= Summermatter cycle =

Physiological concept

The Summermatter cycle is a physiological concept describing the complex relationship between physical activity/inactivity and energy expenditure/conservation.

The concept provides an evidence-based explanation why dieting fails in most cases and results in a Yo-yo effect. A central element of the Summermatter cycle is that reductions in energy intake, occurring with dieting or starvation, initially successfully induce weight and adipose tissue loss. At the same time, the reduced food availability prompts ambulatory activity, which further accelerates body and fat mass loss and depletes ATP, glycogen and intramyocellular lipids (IMCL) in skeletal muscle. The scarcity of energy ultimately suppresses thermogenesis in skeletal muscle to conserve energy.

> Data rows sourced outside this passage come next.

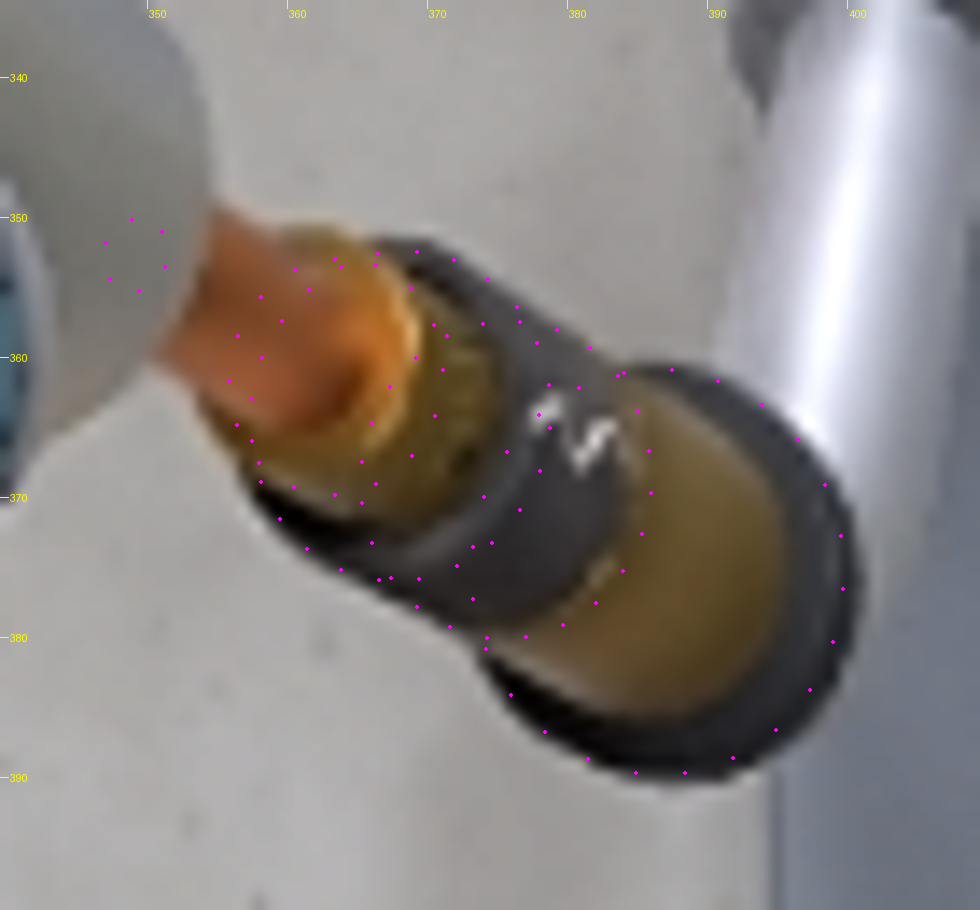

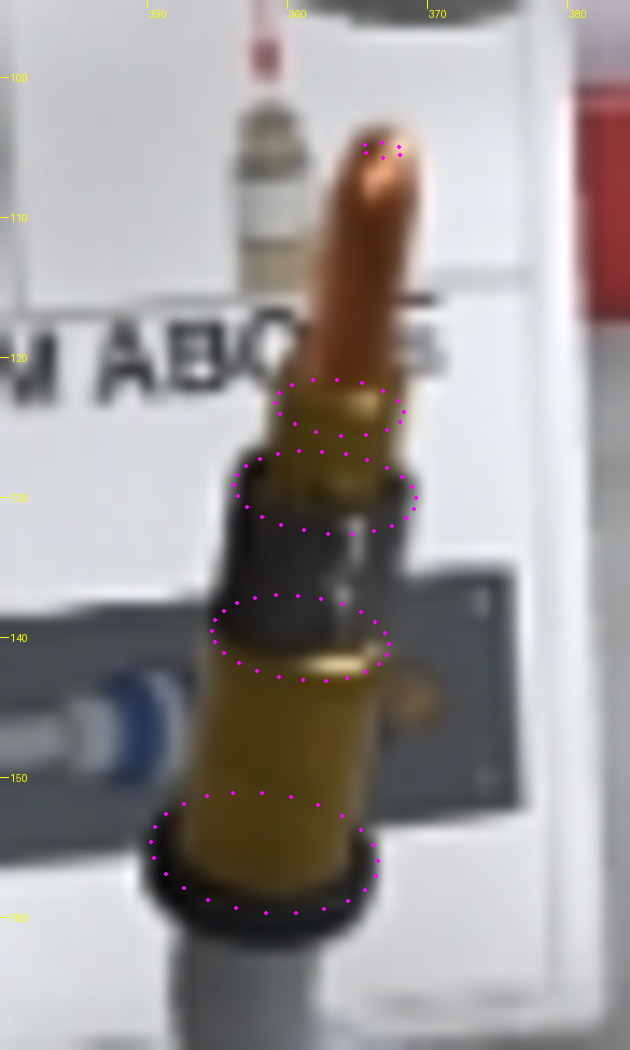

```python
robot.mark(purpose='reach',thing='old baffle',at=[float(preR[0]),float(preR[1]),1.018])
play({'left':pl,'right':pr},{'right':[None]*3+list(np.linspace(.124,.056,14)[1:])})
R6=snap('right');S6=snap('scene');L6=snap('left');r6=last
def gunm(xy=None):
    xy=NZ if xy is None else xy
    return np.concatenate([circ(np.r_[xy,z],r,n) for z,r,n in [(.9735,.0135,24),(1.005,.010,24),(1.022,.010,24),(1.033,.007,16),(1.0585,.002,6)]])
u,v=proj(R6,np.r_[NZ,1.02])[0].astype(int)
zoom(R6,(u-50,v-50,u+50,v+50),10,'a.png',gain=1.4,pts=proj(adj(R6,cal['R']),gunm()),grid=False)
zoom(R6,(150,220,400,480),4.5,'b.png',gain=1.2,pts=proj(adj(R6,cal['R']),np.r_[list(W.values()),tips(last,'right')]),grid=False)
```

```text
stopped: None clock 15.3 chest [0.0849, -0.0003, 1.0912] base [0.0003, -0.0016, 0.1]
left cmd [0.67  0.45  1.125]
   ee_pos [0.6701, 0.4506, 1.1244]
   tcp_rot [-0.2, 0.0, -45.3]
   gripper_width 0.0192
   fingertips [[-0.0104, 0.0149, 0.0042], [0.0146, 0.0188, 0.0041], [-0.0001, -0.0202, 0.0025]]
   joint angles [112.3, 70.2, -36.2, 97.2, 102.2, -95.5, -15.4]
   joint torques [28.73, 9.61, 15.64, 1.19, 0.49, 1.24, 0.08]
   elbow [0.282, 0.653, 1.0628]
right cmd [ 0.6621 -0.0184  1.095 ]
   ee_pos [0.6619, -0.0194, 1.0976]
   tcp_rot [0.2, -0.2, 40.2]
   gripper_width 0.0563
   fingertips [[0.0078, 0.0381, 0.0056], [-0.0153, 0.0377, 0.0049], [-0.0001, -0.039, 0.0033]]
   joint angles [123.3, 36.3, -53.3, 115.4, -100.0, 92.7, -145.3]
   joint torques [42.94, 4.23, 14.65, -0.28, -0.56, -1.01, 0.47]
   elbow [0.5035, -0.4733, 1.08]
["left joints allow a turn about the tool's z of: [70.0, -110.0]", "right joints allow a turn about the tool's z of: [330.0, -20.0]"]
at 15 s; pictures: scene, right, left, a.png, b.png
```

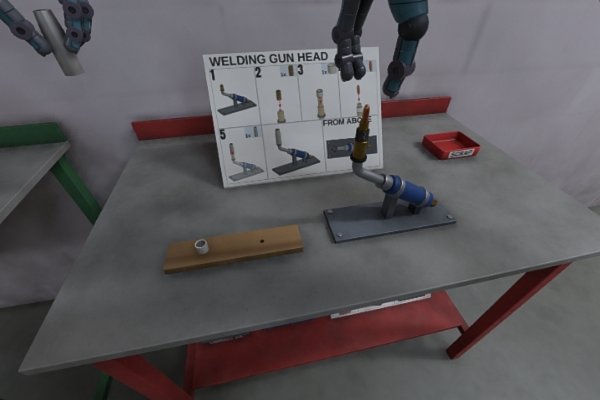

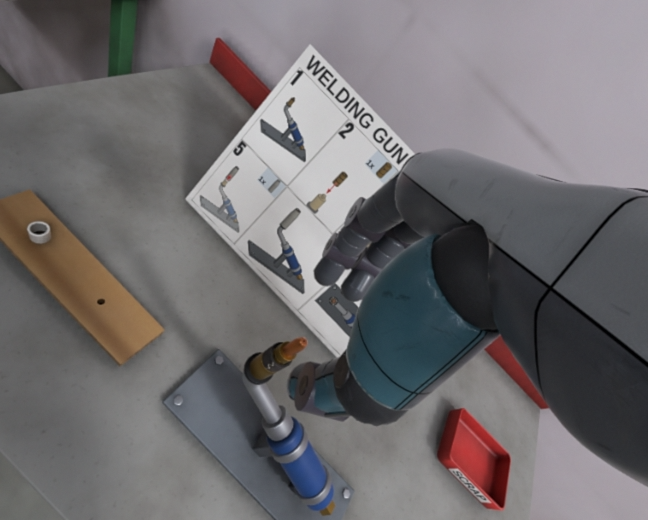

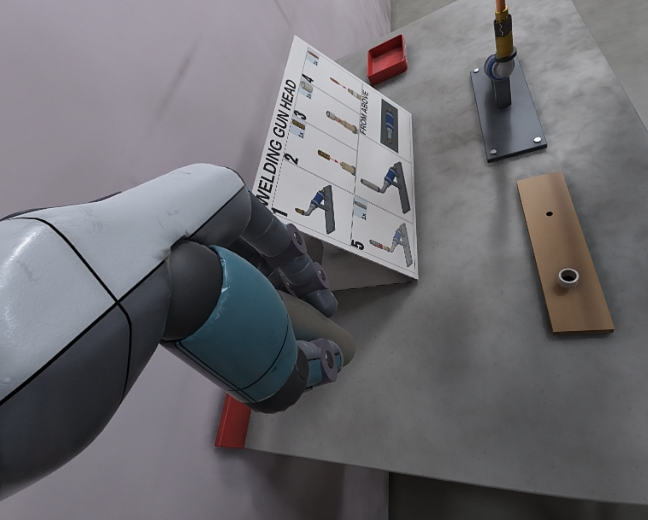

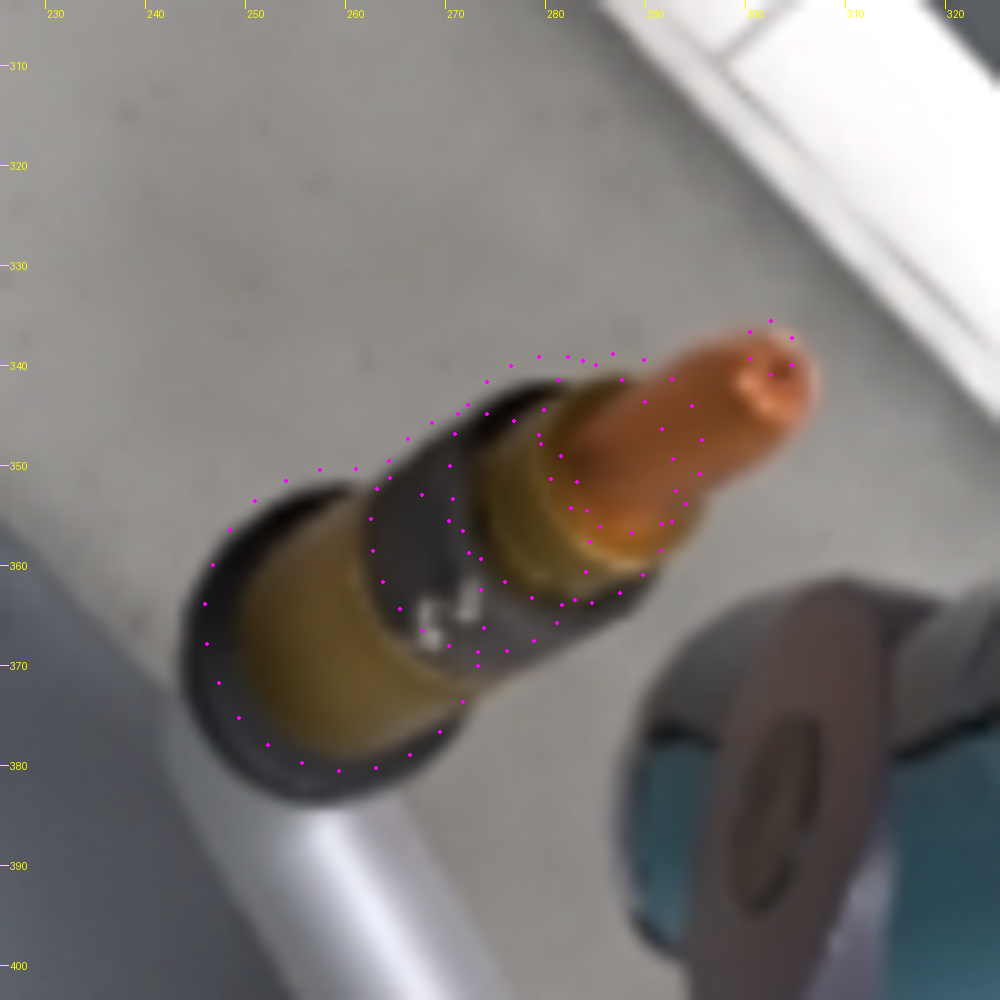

As soon as energy becomes available again, this originally adaptive, thrifty program supports the replenishment of energy stores and weight regain. Fat deposition is the most efficient way for the body to store energy. This phenomenon of energy store replenishment is driven by a hyperinsulinemic state and is referred to as preferential catch-up fat. Satiety signals during the period of food availability automatically lead to rest, which further supports adipose tissue regain and the restoration of glycogen and IMCL pools in muscle. As a result, the majority of people rapidly regain body weight. Exercise increases energy expenditure and can counteract the suppression of thermogenesis in skeletal muscle thereby preventing weight regain. In addition, regular exercise promotes the turnover of ATP, glycogen and IMCLs.

The hypothesis was put forward in 2012 and Benton, et al. named the cycle in 2017 after its inventor, the Swiss biochemist, nutritionist and exercise physiologist Dr. Serge Summermatter.

The concept of the Summermatter cycle finds broad application in body weight management to time exercise interventions and avoid catch-up fat (yo-yo effect). The recent advances in the treatment of obesity (e.g., GLP-1 and GIP agonists like Ozempic, Wegovy etc.) has further spurred interest in the Summermatter cycle. Treatments with incretins like semaglutide induce not only fat but also muscle mass loss. The suppressed thermogenesis described by the Summermatter cycle explains the weight and fat regain in patients that discontinue incretins. Moreover, the concept is used by elite athletes to optimally coordinate their training bouts and energy intake.